Бешеный улыбнулся другу старой «боевой» улыбкой, хоть и без огня безумия в глазах и не столь сумасшедшей, как прежде. За исключением особого чувства юмора и прически, Равнорукий все больше и больше походил на своего погибшего брата-близнеца.
— Я понял. Если они скажут нам идти направо, мы пойдем налево.
— Чтобы у них появился повод выдворить нас еще раньше? — Тунгдил взял еще немного яиц, порезал их, положил на хлеб и полил горчицей из черемши.
— Но ведь они не получили письмо и ничего не знают об указаниях.
— Тивалун подкрался тихо, как скальная кошка. Не знаю, сколько времени он стоял у меня за спиной. Предполагаю, что по крайней мере часть он прочел, — заметил гном. — У нас есть еще три дня. Днем будем послушны, а ночью начнем поиски. Будь готов к тому, что придется обходиться без сна.
— Красться, как альв, — недовольно проворчал Боиндил. — Хитрость никогда не входила в число моих достоинств. Надеюсь, я не выдам нас неловкостью.
— Мы побьем эльфов их же собственным оружием, — заявил Тунгдил. — А что нам еще остается?
Они спокойно продолжали завтрак и не позволили подгонять себя вновь материализовавшемуся Тивалуну. Ближе к полудню, оседлав пони, путники направились вглубь страны. Они ехали по темно-зеленым мирным лесам. Здесь не было места мрачным мыслям. Вокруг было слишком красиво, даже несмотря на отсутствие гор, по которым страстно и шумно тосковал Бешеный.
Эльф не уставал описывать гостям различные деревья на красивом языке; казалось, он пытается усыпить гномов своими описаниями.
Если бы не письмо, ему бы это удалось.
А так, несмотря на то что Тунгдил и Бешеный кивали, они постоянно оглядывались по сторонам, высматривая мельчайшие подробности окружающего пейзажа. При этом от них не укрылось то, что они ни разу не проехали через горы, а постоянно находились в заросших лесом долинах, где не было свободного обзора дальше полета стрелы.

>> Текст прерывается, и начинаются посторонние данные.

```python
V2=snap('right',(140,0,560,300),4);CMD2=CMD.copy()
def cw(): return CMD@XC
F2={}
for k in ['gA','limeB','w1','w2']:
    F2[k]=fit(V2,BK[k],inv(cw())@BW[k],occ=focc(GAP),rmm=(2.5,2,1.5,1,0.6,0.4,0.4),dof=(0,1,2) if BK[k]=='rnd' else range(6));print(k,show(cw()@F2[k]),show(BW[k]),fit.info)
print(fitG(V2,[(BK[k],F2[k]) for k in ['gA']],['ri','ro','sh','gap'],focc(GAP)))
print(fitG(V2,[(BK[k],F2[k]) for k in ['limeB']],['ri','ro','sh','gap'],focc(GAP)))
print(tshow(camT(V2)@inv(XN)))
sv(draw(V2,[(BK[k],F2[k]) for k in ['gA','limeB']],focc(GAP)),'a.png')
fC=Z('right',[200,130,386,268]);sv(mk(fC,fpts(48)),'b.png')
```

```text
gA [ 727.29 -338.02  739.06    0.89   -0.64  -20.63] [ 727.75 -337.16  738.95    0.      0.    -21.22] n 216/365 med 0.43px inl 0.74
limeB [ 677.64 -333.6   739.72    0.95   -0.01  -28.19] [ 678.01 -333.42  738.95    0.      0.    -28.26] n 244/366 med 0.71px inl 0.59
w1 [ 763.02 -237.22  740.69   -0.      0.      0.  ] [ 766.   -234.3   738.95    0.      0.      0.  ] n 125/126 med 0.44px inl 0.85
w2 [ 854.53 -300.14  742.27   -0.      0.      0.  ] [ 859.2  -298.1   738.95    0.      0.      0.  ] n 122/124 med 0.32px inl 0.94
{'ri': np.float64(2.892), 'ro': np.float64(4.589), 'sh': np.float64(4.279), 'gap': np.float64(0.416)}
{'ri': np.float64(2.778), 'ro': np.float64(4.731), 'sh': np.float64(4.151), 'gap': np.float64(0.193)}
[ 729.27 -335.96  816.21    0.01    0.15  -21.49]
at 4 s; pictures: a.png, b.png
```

Конечно, причина была ясна. Когда Тунгдил спросил Тивалуна о горах или, по крайней мере, хотя бы парочке не заросших лесом холмов, эльф обеспокоился, что они уже довольно напутешествовались по непревзойденным, неповторимым, благоуханным рощам Аландура. И на следующий день пообещал маршрут по более открытой местности.
С наступлением темноты гости подъехали к освещенному изнутри зданию, уже знакомому Тунгдилу и Боиндилу. Здесь они вместе с Андокай впервые просили эльфийского князя помочь в борьбе против Нод’онна. Роскошные деревья образовывали массивные живые колонны для густой крыши из листвы на высоте в две сотни шагов.
Однако по сравнению с их первым посещением зал радикально изменился.
Не было искусных мозаик из тонких золотых и палладиевых пластин между стволами деревьев, когда-то сверкавших, словно звезды. Их сменили более простые, но огромные картины, изображавшие… исключительно различные оттенки белого; то тут, то там в свете факелов вспыхивали бриллианты, казалось, расставленные в произвольном порядке. Роскошь и броскость искусного ремесла превратилась в непривычную, странную простоту, которая произвела на гномов не менее сильное впечатление своей монументальностью.